Observing The Night Sky

Part I: The Celestial Sphere
The Sun and its system of planets are embedded in an enormous, pancake-shaped
assemblage of billions of stars known as the Milky Way galaxy. We view these stars from
a moving platform, Earth. From our vantage point, stars can be seen in every direction.
Introducing the Celestial Sphere
A powerful tool to help us orient ourselves to the night sky is known as the “Celestial
Sphere.” The Celestial Sphere is a giant, imaginary sphere centered on the Earth. The
stars in the Milky Way are so far away that they appear “fixed,” i.e., their positions
relative to one another don’t change noticeably. (In practice, they do move, but it takes
tens of thousands of years for the small changes to become visible to the unaided eye.)
Because of this, we can imagine (as ancient astronomers did) that the stars are all located
on a giant sphere with the Earth at the center.

Let’s sketch the Celestial Sphere.
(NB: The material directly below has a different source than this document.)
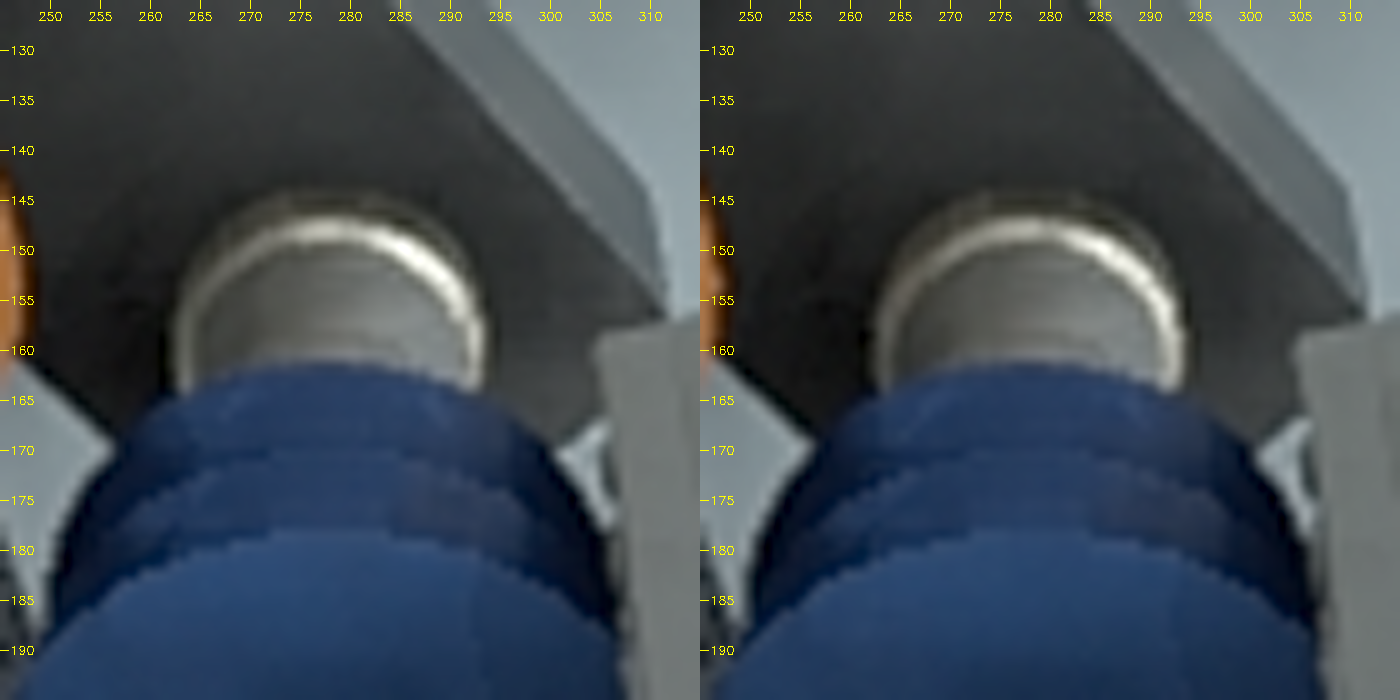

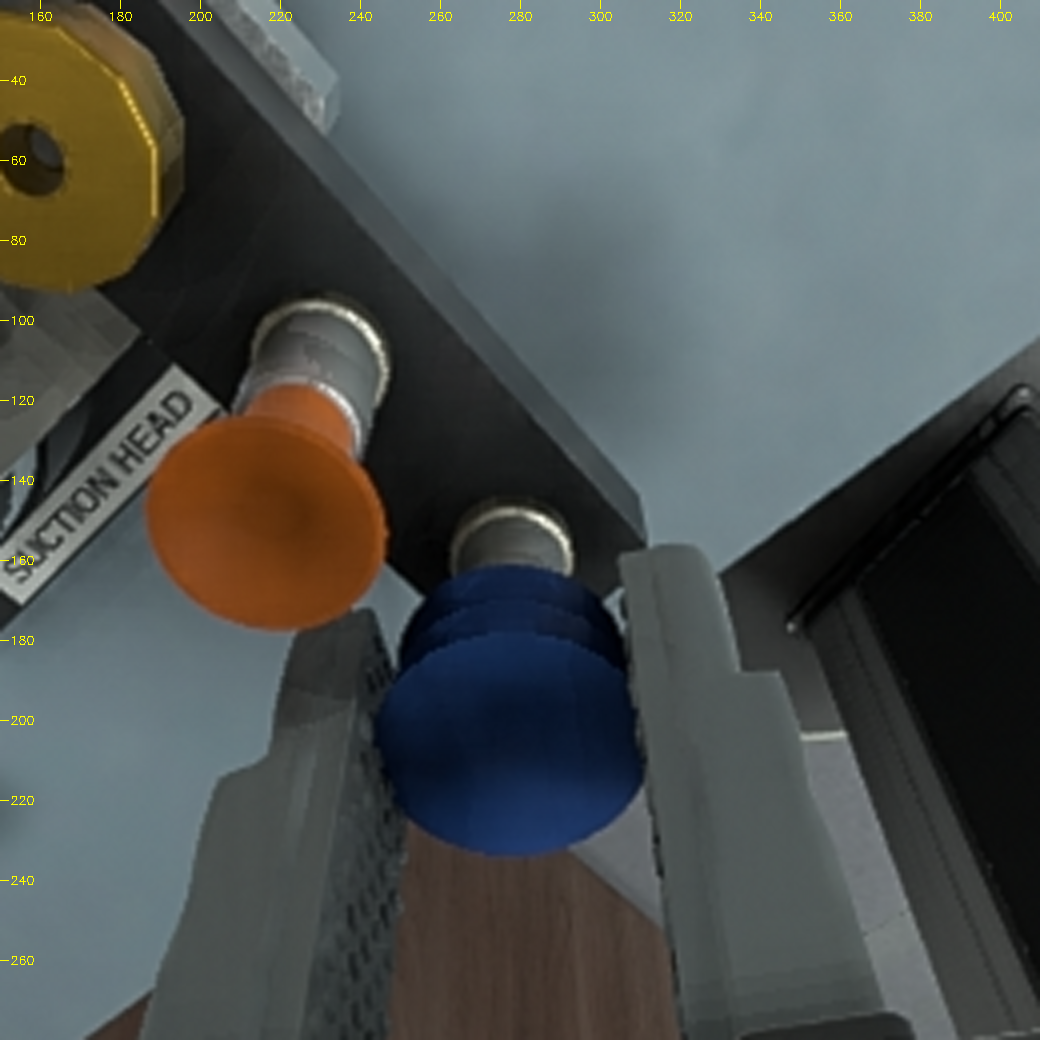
The small circle below represents Earth, with the
North Pole (NP) straight up, the South Pole (SP) straight down, and the equator running
through the middle. Draw a large circle representing the Celestial Sphere, centered on the
Earth. Make it take up the whole space! Now use a ruler to connect the North and South
Poles, and extend the line (the Earth’s spin axis!) until it touches the top and bottom
of the Celestial Sphere. Label the two points where the axis touches the Celestial Sphere
“NCP” and “SCP” (North Celestial Pole and South Celestial Pole). Like the Earth, the
Celestial Sphere also has an equator. Draw it in, and label it.